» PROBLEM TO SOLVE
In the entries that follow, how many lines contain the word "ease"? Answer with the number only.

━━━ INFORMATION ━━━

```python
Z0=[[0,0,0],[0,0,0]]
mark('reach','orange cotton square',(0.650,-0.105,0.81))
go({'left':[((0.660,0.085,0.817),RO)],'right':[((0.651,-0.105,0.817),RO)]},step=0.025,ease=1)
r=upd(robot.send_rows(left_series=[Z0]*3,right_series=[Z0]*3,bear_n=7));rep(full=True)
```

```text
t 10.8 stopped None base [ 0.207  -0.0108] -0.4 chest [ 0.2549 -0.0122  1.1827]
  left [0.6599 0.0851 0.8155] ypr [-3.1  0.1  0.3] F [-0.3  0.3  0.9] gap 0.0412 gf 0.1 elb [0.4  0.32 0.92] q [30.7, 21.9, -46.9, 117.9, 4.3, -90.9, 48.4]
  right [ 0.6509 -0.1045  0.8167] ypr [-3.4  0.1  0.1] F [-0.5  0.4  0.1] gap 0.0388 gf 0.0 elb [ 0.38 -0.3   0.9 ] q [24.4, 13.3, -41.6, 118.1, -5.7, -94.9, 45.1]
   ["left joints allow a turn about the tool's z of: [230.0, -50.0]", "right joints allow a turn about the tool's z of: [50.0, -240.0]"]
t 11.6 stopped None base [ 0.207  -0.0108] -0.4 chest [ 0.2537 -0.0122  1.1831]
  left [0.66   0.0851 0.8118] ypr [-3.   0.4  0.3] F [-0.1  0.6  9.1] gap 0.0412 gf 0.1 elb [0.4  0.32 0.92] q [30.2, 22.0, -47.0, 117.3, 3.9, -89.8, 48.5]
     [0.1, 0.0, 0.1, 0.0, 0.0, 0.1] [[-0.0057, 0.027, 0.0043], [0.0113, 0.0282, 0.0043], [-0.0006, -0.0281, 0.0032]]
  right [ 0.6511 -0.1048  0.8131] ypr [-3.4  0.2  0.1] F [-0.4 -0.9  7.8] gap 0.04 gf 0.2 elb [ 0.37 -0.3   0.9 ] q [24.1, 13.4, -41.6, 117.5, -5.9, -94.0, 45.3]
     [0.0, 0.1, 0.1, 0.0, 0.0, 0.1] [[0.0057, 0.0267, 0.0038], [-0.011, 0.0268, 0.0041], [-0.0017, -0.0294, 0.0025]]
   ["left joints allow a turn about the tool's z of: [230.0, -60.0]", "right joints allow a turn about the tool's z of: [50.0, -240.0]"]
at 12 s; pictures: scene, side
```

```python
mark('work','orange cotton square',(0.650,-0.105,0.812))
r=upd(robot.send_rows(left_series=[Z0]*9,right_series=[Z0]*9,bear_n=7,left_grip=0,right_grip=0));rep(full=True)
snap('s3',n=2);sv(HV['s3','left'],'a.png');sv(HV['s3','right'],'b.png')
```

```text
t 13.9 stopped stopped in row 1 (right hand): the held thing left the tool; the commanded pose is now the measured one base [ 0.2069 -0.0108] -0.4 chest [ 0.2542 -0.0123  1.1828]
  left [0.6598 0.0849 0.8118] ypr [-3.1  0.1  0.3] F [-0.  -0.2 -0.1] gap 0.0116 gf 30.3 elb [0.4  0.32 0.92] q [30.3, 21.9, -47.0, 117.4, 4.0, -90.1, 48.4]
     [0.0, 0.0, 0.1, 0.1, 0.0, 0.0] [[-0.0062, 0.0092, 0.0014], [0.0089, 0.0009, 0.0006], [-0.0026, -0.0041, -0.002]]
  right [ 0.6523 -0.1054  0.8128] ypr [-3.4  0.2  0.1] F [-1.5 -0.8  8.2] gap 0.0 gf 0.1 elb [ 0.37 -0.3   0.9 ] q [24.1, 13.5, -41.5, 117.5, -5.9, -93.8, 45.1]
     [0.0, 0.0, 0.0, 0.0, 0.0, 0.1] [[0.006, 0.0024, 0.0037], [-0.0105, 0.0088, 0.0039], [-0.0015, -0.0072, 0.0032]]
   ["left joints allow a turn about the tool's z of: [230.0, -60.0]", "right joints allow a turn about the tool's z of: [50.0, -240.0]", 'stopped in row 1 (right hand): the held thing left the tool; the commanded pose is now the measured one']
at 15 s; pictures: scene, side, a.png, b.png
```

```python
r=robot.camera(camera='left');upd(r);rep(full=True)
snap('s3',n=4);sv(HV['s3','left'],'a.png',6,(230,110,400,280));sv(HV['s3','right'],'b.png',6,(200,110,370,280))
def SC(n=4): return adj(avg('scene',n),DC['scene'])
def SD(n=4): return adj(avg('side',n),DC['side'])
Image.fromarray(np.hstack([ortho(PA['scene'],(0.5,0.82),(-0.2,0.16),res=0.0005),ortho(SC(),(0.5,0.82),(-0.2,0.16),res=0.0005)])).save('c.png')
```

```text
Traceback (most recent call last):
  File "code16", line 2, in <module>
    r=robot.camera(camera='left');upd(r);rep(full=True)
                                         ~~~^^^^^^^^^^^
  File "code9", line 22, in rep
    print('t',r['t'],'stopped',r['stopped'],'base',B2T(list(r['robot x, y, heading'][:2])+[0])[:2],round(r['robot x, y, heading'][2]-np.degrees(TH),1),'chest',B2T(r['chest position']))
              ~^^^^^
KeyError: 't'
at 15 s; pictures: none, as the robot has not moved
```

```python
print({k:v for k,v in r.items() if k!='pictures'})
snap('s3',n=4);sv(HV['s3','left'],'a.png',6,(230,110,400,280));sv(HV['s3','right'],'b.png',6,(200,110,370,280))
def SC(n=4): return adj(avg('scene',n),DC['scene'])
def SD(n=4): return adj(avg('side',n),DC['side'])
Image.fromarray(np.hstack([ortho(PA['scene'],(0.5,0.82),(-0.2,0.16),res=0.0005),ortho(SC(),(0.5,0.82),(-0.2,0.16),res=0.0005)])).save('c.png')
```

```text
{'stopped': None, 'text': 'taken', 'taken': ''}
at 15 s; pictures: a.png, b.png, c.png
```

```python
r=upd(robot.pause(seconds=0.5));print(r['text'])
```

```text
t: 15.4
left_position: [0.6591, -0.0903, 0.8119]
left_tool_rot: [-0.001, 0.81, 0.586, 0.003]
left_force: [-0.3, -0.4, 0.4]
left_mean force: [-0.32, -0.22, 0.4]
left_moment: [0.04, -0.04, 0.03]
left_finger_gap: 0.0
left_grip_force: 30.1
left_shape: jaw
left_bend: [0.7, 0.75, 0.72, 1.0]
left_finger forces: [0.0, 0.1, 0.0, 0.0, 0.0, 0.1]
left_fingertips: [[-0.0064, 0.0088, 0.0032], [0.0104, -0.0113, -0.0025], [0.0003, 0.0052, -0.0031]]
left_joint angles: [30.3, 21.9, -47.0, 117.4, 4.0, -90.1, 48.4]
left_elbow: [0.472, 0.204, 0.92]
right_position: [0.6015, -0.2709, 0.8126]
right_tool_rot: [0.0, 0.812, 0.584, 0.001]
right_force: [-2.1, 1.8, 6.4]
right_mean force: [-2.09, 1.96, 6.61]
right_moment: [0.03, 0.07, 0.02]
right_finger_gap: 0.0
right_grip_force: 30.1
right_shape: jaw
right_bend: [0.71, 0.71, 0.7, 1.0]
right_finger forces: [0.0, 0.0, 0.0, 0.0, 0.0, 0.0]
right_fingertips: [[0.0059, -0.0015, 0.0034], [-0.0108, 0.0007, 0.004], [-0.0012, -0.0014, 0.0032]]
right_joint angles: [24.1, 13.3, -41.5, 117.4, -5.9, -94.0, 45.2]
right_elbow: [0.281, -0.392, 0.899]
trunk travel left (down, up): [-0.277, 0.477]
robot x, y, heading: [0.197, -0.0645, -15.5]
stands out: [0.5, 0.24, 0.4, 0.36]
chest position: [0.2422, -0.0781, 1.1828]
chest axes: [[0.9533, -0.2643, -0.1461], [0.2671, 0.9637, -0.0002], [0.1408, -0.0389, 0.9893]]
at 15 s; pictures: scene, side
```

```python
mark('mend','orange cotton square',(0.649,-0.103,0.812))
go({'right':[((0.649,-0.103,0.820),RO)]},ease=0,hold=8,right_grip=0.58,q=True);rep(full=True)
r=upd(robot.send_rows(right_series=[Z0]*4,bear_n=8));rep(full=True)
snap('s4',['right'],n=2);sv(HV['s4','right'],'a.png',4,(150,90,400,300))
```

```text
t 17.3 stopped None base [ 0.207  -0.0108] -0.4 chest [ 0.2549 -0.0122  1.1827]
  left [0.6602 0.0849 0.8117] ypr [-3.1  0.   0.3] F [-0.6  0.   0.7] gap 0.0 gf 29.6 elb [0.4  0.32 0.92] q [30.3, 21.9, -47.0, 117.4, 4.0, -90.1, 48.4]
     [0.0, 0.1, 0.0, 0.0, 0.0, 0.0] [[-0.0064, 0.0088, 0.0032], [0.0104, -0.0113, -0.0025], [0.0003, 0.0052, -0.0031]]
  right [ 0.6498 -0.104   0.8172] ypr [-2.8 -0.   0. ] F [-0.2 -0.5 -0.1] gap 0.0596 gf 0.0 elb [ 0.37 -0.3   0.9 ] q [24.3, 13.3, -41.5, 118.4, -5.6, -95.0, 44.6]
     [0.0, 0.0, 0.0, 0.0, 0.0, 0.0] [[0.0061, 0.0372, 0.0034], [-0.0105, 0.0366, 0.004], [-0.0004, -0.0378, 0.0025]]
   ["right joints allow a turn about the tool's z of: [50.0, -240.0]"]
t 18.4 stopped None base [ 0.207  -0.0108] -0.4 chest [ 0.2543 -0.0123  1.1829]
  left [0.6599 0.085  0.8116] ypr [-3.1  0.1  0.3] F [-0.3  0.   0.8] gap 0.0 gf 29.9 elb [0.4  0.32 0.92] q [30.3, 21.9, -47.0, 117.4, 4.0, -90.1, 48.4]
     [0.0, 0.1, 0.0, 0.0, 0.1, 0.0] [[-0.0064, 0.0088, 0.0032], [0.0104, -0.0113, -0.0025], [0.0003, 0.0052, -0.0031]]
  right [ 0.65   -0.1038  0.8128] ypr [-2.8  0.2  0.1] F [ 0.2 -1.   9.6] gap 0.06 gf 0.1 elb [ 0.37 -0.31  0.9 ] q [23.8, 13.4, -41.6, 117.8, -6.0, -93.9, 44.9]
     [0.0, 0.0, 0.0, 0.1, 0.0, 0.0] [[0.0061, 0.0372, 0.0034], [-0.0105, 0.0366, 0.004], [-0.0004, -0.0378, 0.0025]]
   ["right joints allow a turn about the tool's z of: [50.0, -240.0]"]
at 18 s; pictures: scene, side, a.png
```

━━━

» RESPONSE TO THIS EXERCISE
2